Город еще спал, если не считать нескольких фонарей, которые горели вдоль пустой улицы. Темнота была такая, что деревья казались просто черными пятнами на сером фоне неба. Холод пробирал до костей, хотя до зимы оставалось еще месяца два, но осень в этом году решила показать характер пораньше.
На углу возле помойки сидела дворняга. Рыжая, грязная, с облезлой шерстью на боку. Она сидела и смотрела в одну точку, будто ждала кого-то. Потом встала, обошла контейнер и присела прямо посреди тротуара. Делала свои дела не спеша, потому что торопиться ей было некуда.
Из подъезда напротив вышел мужик в спортивном костюме. Он посмотрел на собаку, покачал головой и пошел дальше по улице, засунув руки в карманы. Наверное, на работу шел, хотя еще даже шесть утра не било. Или с ночной смены возвращался. Непонятно. Он прошел мимо собаки, даже не пытаясь ее прогнать или что-то сказать. Просто прошел, будто так и надо.
Собака закончила свои дела и потрусила к другому подъезду. Там стояли мусорные баки, и она начала обнюхивать их основание, ища что-нибудь съедобное. Нашла какую-то корку хлеба, схватила и отошла в сторону, чтобы спокойно съесть.
Небо начало светлеть, но совсем чуть-чуть. День обещал быть серым и неприветливым.
Из-за угла появился бомж в драном пальто, которое когда-то было синим, а теперь просто грязное. Он тащил за собой пластиковый пакет, набитый бутылками. Увидел собаку, остановился и присел на корточки.
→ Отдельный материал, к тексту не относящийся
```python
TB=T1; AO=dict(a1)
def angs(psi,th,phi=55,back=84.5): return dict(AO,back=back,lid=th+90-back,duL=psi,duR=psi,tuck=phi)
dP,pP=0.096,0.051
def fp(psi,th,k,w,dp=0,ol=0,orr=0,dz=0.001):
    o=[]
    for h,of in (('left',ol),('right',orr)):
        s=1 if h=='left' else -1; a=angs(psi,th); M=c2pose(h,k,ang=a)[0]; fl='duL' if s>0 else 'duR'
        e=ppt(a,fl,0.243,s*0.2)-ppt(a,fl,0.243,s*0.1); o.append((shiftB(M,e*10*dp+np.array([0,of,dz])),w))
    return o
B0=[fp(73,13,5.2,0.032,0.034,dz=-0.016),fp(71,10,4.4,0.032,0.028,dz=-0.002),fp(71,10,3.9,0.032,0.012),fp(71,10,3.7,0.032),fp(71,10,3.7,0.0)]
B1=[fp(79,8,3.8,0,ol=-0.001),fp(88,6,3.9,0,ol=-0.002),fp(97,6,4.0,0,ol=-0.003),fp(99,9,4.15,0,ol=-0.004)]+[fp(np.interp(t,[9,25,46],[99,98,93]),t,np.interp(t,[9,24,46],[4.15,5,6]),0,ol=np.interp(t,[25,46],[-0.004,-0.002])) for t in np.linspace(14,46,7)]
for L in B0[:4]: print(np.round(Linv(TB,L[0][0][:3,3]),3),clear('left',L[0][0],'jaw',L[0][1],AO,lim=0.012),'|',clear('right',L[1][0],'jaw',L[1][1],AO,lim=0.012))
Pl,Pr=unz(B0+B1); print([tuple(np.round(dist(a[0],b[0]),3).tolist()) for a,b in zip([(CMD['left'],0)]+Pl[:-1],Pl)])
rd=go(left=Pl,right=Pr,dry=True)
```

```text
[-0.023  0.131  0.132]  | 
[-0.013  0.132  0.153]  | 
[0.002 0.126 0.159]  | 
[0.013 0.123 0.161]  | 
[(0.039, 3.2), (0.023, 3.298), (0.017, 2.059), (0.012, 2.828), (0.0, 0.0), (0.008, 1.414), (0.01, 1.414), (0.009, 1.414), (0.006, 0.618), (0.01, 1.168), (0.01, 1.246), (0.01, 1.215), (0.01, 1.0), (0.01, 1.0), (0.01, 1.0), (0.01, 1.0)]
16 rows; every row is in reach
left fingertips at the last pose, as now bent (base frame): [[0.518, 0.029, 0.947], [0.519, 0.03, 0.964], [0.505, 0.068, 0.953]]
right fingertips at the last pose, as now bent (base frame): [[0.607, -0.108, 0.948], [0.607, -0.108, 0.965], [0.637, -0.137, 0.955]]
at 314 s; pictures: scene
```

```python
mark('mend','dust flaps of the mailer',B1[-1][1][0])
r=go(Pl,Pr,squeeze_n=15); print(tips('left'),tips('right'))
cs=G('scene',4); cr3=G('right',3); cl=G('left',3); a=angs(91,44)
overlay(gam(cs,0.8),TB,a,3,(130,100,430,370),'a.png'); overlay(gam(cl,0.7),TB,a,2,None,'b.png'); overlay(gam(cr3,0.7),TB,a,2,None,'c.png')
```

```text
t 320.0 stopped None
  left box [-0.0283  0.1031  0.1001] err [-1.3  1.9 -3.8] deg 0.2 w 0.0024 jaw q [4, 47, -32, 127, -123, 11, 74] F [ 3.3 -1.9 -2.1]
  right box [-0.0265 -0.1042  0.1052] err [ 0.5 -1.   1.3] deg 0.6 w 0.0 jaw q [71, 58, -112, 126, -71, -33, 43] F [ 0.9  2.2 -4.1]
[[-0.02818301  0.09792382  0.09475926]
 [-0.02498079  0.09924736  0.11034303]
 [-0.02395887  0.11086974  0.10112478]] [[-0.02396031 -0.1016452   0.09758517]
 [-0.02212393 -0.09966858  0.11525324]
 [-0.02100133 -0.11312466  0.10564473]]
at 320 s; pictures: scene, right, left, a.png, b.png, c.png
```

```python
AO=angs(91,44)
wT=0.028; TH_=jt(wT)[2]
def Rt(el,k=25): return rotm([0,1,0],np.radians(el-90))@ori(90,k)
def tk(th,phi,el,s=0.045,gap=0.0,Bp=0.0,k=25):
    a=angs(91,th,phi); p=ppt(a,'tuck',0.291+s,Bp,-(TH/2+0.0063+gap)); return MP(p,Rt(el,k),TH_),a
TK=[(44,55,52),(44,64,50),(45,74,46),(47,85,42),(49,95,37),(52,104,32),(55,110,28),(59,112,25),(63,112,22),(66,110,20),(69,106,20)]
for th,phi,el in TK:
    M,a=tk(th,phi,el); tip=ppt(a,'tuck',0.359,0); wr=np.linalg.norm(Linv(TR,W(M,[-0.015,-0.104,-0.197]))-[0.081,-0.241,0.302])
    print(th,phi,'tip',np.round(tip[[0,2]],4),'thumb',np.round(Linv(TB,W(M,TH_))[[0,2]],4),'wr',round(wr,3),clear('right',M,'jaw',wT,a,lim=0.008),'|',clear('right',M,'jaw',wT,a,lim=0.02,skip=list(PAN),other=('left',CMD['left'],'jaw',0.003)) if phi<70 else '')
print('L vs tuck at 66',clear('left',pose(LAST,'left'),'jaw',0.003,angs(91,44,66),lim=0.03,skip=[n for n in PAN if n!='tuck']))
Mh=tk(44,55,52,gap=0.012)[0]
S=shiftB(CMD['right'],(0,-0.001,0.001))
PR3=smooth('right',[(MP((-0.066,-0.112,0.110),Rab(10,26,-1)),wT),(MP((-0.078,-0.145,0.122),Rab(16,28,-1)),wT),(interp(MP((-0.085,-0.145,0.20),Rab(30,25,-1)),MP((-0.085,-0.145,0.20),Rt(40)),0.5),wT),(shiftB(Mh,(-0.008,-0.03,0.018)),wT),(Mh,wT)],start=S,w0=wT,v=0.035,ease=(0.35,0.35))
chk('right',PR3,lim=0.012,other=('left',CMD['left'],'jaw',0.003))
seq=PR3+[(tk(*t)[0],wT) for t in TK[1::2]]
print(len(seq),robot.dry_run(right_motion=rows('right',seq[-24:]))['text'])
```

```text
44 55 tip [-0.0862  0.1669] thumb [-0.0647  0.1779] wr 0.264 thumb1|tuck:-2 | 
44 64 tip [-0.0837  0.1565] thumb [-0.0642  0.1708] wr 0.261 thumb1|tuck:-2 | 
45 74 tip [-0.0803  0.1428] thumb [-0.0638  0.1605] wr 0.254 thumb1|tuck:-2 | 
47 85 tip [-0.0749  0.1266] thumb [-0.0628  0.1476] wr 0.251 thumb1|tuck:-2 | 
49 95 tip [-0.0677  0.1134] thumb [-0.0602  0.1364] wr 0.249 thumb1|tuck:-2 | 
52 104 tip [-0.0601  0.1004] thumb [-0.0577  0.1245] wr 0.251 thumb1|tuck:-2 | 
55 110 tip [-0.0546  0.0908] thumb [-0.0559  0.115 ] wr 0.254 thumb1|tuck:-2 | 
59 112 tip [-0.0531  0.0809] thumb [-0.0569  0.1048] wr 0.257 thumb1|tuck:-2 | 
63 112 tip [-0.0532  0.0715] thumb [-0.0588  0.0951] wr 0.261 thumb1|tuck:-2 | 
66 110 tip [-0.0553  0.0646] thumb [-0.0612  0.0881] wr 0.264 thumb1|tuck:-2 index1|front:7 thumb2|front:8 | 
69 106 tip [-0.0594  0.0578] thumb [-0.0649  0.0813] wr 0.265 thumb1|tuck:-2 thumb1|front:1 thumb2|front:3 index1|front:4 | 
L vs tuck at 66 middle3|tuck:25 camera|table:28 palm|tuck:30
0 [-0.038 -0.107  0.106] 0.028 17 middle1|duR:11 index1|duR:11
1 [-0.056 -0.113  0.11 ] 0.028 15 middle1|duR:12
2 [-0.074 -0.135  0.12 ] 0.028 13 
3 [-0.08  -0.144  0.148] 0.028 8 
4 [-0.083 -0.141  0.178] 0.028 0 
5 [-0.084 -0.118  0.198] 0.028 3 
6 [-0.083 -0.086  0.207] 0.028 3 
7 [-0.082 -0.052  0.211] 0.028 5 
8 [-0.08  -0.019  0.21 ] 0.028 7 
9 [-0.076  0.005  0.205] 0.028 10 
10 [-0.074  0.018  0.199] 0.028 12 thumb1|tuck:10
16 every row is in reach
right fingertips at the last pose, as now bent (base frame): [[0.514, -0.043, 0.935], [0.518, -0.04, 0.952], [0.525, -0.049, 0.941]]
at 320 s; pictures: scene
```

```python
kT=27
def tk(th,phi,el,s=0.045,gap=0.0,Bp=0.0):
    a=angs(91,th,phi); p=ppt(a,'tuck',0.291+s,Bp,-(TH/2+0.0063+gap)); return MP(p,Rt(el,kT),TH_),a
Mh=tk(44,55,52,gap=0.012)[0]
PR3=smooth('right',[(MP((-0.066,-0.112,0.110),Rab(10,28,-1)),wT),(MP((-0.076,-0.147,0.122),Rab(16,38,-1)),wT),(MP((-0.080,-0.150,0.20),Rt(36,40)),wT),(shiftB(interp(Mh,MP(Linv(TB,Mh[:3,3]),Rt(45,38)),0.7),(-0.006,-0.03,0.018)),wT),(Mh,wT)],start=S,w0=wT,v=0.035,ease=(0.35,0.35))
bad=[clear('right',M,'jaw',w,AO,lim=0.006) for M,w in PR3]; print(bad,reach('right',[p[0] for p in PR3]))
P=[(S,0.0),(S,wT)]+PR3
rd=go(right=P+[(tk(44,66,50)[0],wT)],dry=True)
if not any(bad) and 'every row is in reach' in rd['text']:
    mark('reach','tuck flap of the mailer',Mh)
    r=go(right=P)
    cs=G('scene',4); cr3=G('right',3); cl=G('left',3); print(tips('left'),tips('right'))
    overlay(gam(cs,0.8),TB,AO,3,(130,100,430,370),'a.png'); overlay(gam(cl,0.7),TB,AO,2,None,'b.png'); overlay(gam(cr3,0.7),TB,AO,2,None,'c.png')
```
— Эй, рыжая, — сказал он, протягивая руку. — Поделишься?
Собака подняла морду от корки хлеба и посмотрела на него. Потом, к полному удивлению бомжа, открыла пасть и произнесла чистым басом:
— Иди своей дорогой, дед. Мало мне самой.
Бомж замер. Моргнул несколько раз, будто проверяя, не спит ли он еще. Потом потер глаза грязной ладонью и снова посмотрел на собаку.
— Ты... говоришь?
— Говорю, — собака жевала хлеб, не особо обращая на него внимания. — А ты че уставился? Впервые собаку видишь?
— Говорящую — да, — бомж сел прямо на тротуар, не заботясь о том, что штаны промокнут. — Я что, совсем уже допился?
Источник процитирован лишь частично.